As I understand it, there is a large difference between owner maintenance in Canada and in the US. If I'm not mistaken, in Canada, an owner can do all, or a large portion of the maintenance of an airplane, but the airplane then becomes forever, a "owner maintained" airplane, even after it's been sold to a different owner. In the US, there is no such program for certificated aircraft. The owner/pilot may do what is referred to as "preventative maintenance" which includes such minor items as changing oil, changing tires, filters things of that nature, everything else must be accomplished by a certificated mechanic. Doing An owner-maintained airplane is legal in Canada, too (although it lowers the resale value),"preventative maintenance" on an aircraft doesn't change it's status.
The only thing we have in the US which would be analogous to the Canadian owner maintenance concept is that builders of home built experimental category aircraft may do the maintenance and inspections on that aircraft.
Interesting, A^2. Maybe an American could find a good deal in a Canadian "owner maintained" a/c and import it. The Feds would probably give it a std. airworthiness with the std. inspection.
And thanks for explaining the US/CN differences so well. I had a post in the window much less good and abandoned it, because I dimly understand US part 135 requirements, let alone the Canadian equivalent. Oddly, my post also used the word "analogous", which I remember because I had trouble spelling it.
A Squared, thanks for expanding on the owner-maintained program. I'll add than in Canada there are tasks a pilot can do herself, called "elementary work" and listed in the CARs. Only the tasks listed there may be done. They include changing the oil and tires, making small fabric patches and winterizing/dewinterizing the intake baffles. A private owner can just do them. In my operation I can do them if a signed record of receiving training on that item from a licenced engineer is in my personnel file. I'm currently signed off for lightbulbs and fuses, and for reconfiguring the cabin at this company.
The "elementary" list looks very similar to the list of "preventative maintenance" items I was referring to in the U.S. FARs.

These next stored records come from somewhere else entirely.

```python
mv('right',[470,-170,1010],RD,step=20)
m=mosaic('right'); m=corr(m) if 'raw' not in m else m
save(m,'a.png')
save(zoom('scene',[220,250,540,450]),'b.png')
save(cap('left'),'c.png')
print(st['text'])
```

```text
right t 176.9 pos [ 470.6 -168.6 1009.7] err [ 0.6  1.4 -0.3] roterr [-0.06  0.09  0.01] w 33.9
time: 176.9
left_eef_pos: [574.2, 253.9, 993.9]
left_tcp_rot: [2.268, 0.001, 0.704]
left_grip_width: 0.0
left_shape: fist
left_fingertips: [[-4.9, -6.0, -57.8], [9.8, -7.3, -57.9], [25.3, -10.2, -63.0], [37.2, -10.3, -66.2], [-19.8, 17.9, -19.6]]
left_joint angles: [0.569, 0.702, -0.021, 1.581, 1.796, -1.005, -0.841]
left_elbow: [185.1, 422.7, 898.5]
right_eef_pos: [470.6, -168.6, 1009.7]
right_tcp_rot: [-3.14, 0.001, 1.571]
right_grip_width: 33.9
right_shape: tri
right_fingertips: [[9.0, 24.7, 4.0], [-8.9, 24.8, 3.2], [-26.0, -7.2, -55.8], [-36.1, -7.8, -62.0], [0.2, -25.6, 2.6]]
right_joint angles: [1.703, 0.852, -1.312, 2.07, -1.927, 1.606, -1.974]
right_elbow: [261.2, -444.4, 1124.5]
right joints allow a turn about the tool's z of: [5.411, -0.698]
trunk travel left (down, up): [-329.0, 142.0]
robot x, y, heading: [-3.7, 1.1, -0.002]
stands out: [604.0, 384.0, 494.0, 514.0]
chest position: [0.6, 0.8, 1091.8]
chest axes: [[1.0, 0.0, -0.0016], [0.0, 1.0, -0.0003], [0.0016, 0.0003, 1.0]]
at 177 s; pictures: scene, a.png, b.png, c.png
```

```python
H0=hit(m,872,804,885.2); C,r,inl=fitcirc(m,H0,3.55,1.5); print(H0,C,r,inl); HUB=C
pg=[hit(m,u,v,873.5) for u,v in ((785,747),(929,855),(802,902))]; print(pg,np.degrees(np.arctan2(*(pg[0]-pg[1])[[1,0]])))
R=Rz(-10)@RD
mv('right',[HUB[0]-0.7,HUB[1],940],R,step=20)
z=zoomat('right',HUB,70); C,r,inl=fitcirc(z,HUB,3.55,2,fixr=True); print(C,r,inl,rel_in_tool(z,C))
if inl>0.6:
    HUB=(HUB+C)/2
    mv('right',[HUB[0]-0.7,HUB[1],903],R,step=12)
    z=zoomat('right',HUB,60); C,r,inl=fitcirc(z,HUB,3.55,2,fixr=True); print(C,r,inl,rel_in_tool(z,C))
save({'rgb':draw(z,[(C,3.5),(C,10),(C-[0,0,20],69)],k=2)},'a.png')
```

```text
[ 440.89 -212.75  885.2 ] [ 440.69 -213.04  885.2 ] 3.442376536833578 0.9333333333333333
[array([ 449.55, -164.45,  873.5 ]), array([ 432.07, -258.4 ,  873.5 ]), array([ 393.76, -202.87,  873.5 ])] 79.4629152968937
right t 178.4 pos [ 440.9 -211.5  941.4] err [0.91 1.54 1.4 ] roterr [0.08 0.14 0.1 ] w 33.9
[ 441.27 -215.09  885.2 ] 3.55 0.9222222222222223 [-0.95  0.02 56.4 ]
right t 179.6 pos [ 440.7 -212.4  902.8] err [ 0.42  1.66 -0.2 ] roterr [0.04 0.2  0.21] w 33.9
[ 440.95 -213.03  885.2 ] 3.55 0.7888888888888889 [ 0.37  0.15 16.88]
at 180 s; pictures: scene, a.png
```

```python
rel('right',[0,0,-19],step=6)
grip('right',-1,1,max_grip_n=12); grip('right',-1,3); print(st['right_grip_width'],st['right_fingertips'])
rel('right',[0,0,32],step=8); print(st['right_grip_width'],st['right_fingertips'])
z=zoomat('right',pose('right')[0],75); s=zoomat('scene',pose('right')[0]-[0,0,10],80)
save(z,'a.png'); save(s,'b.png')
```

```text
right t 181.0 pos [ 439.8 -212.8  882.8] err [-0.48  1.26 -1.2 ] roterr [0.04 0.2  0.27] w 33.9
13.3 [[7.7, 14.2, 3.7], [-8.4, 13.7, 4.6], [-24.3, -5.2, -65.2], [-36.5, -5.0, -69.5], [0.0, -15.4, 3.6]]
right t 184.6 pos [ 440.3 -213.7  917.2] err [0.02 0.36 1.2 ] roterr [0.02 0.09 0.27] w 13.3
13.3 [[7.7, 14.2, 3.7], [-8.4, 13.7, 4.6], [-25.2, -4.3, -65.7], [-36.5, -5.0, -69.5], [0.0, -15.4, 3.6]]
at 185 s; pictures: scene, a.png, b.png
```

I realize that it probably makes a difference as to whether the airplane is used for private or commercial use (and that there are probably more Canadian vs U.S. nuances there). Still, if its legal for the company to certify you (or other pilots) to perform certain items on that elementary list, then perhaps others could be added (going back to my oil change idea).
...I'm not implying that you'd *want* to do that, however :) ... that said, its the kind of thing I enjoy doing as an owner/pilot for 'fun' and to know my machine, but I imagine its all different when its your job.
Nothing that is not on the regulatory list can be added, so while yes, I could be certified to change the oil unsupervised, I can't be certified to do the inspection that is required at the same time.
At the time I was hired the company was advertising for a pilot-engineer, so that the pilot could do field inspections, but they didn't find a suitable candidate.
Is "engineer" versus "mechanic" a company thing, or a Canadian vs. American thing?
I have to admit, I wince at the use of the word "engineer," since I used to work at an engineering company, where an "engineer" was always a provincially licenced Professional Engineer.
Still, I suppose either will kill people if they don't do their jobs right.
Their licences designate them Aircraft Maintenance Engineers, so while it's not the same as the guy who signs construction drawings, it is the right word. It's just a heavily overloaded word, also used for people who drive trains. I have the idea, but I'm not certain, that "mechanic" is not appreciated by the certificated folk.
I try to avoid "AME" on the blog without context, because in many countries that's a doctor. So you see me use 'mechanic,' 'airplane fixer' 'maintenance folk' and 'engineer' kind of interchangeably. At an actual maintenance unit I'll call the guys and gals 'AME' or 'apprentice' as appropriate, but I'm not beyond calling them "people who knows how to take my airplane apart and put it back together with hardly any pieces left over."